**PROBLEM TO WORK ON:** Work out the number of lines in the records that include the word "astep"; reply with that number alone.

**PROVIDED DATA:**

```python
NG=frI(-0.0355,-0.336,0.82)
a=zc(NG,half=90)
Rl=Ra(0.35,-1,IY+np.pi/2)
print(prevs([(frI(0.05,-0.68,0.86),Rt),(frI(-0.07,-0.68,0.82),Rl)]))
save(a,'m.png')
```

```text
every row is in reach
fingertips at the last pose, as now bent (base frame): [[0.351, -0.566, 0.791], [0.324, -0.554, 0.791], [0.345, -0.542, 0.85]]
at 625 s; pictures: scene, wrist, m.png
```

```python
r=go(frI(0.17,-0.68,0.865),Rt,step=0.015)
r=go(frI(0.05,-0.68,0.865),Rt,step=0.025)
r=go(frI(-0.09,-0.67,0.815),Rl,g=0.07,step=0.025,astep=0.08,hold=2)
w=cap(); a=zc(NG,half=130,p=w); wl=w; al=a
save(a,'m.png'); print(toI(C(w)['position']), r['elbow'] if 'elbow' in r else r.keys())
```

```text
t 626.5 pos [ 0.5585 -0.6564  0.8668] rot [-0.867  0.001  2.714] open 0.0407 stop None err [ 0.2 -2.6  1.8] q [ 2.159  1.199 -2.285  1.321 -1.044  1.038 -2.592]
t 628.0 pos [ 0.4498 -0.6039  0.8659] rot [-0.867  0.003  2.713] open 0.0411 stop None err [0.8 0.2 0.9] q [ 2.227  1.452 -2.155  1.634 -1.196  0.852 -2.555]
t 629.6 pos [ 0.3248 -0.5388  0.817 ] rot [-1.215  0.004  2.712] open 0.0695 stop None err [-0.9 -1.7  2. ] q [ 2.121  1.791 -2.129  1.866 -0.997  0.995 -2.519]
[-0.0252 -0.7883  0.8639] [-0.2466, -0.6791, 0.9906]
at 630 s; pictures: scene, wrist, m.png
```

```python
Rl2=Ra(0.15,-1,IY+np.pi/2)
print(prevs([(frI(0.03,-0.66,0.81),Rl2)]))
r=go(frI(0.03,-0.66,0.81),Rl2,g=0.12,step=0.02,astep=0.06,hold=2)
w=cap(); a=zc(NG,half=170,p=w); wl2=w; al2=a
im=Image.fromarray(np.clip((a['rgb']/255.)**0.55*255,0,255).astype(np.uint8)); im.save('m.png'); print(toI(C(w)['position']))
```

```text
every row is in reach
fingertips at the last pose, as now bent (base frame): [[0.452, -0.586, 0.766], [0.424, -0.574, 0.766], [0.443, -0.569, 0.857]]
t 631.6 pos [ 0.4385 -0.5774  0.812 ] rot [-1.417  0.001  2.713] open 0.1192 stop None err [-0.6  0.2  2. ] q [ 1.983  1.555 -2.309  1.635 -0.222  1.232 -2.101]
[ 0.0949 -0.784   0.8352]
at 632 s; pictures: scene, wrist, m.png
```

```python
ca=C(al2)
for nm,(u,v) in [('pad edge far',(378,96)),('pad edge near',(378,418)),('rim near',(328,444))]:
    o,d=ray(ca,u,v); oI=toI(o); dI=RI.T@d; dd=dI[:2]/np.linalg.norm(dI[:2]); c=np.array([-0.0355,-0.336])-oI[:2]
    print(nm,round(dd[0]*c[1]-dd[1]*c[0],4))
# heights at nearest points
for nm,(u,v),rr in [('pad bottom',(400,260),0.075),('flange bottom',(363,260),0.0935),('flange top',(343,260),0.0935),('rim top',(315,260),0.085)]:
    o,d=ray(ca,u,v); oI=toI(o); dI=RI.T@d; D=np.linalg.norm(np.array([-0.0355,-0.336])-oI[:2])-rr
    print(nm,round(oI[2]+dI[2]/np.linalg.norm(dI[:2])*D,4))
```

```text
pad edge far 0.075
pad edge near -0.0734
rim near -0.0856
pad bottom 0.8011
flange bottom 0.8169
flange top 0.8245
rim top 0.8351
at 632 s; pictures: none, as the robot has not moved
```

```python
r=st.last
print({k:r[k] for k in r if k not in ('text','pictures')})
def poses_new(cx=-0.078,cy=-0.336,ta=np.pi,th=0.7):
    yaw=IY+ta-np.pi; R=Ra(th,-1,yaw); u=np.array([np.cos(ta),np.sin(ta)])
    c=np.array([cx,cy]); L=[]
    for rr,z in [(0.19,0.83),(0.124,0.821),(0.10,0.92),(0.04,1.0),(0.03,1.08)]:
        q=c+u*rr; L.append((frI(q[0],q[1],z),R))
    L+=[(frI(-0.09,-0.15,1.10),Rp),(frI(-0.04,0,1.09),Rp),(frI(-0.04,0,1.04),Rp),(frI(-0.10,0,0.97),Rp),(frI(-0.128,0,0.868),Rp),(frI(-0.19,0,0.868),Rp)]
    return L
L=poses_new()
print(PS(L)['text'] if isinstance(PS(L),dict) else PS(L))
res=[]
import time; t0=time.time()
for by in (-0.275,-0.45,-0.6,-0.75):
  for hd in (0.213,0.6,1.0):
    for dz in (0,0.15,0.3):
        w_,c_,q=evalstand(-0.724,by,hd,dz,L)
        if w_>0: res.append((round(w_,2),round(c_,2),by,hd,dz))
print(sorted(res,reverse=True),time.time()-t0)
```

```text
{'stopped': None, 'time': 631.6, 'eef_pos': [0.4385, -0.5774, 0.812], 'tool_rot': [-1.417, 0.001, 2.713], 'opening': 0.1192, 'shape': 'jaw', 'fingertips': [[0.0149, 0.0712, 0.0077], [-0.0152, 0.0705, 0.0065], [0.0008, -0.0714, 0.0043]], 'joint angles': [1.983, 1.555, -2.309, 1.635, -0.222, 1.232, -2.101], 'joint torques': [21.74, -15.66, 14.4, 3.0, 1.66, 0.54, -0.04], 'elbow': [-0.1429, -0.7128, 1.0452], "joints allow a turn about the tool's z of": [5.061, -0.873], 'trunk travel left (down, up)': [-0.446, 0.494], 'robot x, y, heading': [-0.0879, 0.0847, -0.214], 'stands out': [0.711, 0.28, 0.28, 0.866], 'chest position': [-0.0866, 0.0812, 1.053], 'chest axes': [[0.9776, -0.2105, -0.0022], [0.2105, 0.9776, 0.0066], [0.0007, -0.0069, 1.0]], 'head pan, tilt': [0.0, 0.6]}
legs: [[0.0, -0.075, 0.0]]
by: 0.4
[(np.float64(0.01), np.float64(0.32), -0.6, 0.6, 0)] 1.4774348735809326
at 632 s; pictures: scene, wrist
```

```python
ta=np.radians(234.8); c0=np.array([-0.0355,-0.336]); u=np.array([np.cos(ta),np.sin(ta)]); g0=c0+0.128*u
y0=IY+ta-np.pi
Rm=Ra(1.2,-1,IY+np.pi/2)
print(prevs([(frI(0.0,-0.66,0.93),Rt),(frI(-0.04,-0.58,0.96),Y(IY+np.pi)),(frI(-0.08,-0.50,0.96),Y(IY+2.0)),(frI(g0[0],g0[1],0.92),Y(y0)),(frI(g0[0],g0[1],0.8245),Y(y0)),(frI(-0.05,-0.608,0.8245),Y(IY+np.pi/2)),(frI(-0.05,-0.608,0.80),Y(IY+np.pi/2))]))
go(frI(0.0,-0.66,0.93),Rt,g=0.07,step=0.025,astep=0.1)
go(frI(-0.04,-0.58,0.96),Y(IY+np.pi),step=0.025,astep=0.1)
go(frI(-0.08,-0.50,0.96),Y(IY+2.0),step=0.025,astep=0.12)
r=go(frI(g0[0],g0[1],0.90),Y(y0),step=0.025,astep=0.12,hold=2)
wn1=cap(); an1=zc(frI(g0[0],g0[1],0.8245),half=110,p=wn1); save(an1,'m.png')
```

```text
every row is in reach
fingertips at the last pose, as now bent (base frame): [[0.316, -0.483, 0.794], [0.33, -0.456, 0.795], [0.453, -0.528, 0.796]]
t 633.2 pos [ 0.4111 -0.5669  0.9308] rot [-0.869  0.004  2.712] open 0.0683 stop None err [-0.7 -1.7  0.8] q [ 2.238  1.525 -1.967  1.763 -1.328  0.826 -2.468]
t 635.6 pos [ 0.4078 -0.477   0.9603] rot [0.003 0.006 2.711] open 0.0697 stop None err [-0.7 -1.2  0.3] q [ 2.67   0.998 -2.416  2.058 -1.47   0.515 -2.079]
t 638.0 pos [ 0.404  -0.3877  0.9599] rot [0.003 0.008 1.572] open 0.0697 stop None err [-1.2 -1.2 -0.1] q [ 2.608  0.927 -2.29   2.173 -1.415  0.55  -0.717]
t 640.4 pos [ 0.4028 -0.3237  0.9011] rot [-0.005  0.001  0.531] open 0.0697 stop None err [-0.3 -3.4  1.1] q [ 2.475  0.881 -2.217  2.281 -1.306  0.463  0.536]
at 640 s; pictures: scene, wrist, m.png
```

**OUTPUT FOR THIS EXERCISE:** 6